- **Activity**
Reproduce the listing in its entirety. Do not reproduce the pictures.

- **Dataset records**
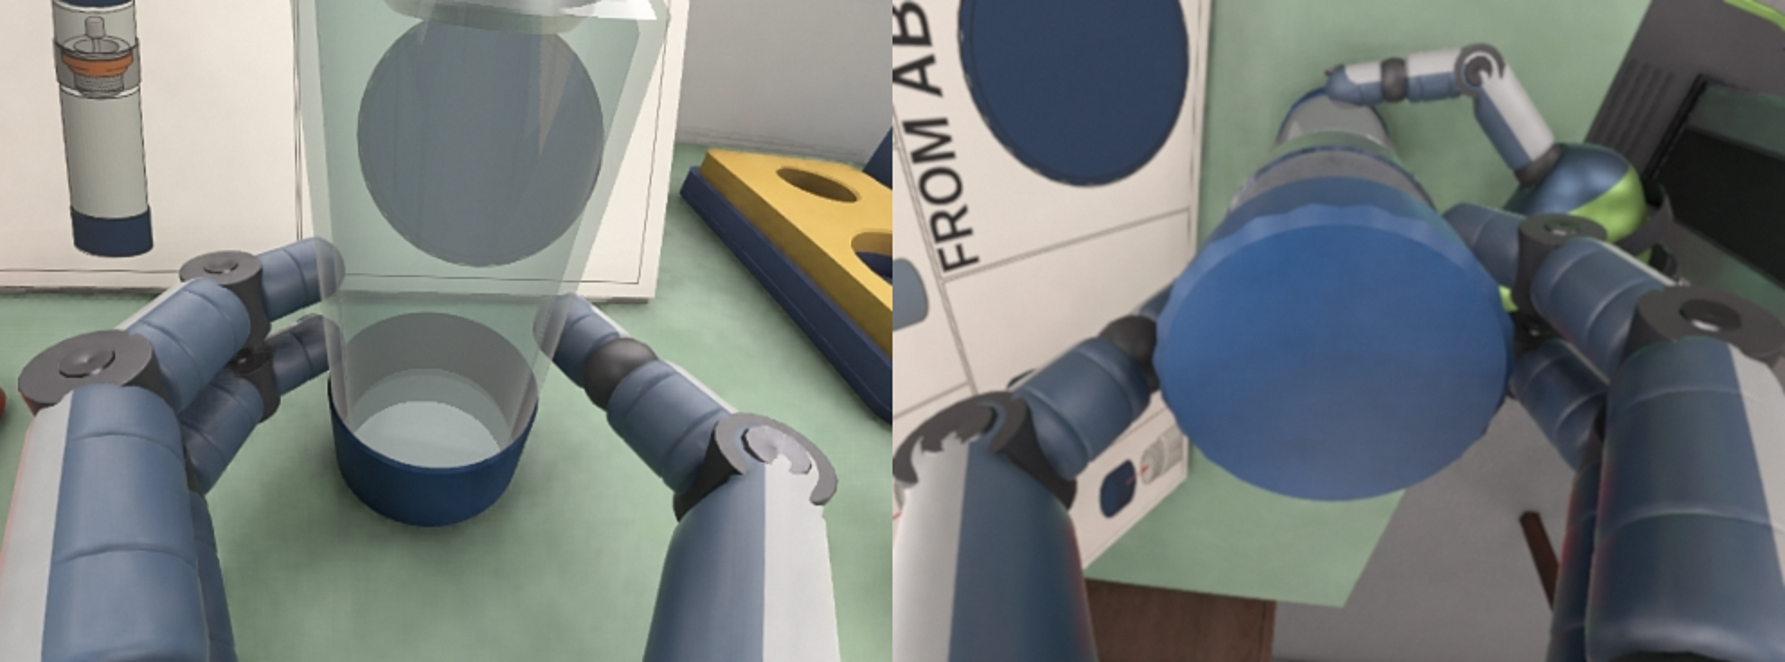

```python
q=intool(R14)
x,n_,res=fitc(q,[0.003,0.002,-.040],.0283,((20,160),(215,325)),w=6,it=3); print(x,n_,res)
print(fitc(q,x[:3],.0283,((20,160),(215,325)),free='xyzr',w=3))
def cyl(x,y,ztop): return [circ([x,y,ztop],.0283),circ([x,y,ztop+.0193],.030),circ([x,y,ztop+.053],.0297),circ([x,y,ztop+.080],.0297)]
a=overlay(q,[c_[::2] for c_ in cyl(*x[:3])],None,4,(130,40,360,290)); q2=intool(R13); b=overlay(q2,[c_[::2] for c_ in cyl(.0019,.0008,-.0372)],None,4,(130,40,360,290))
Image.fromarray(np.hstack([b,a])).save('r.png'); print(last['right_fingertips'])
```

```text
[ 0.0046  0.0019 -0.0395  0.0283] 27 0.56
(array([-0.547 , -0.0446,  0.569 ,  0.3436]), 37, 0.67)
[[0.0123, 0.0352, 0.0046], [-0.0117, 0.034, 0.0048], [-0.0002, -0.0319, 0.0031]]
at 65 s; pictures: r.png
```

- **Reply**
```python
q=intool(R14)
x,n_,res=fitc(q,[0.003,0.002,-.040],.0283,((20,160),(215,325)),w=6,it=3); print(x,n_,res)
print(fitc(q,x[:3],.0283,((20,160),(215,325)),free='xyzr',w=3))
def cyl(x,y,ztop): return [circ([x,y,ztop],.0283),circ([x,y,ztop+.0193],.030),circ([x,y,ztop+.053],.0297),circ([x,y,ztop+.080],.0297)]
a=overlay(q,[c_[::2] for c_ in cyl(*x[:3])],None,4,(130,40,360,290)); q2=intool(R13); b=overlay(q2,[c_[::2] for c_ in cyl(.0019,.0008,-.0372)],None,4,(130,40,360,290))
Image.fromarray(np.hstack([b,a])).save('r.png'); print(last['right_fingertips'])
```

```text
[ 0.0046  0.0019 -0.0395  0.0283] 27 0.56
(array([-0.547 , -0.0446,  0.569 ,  0.3436]), 37, 0.67)
[[0.0123, 0.0352, 0.0046], [-0.0117, 0.034, 0.0048], [-0.0002, -0.0319, 0.0031]]
at 65 s; pictures: r.png
```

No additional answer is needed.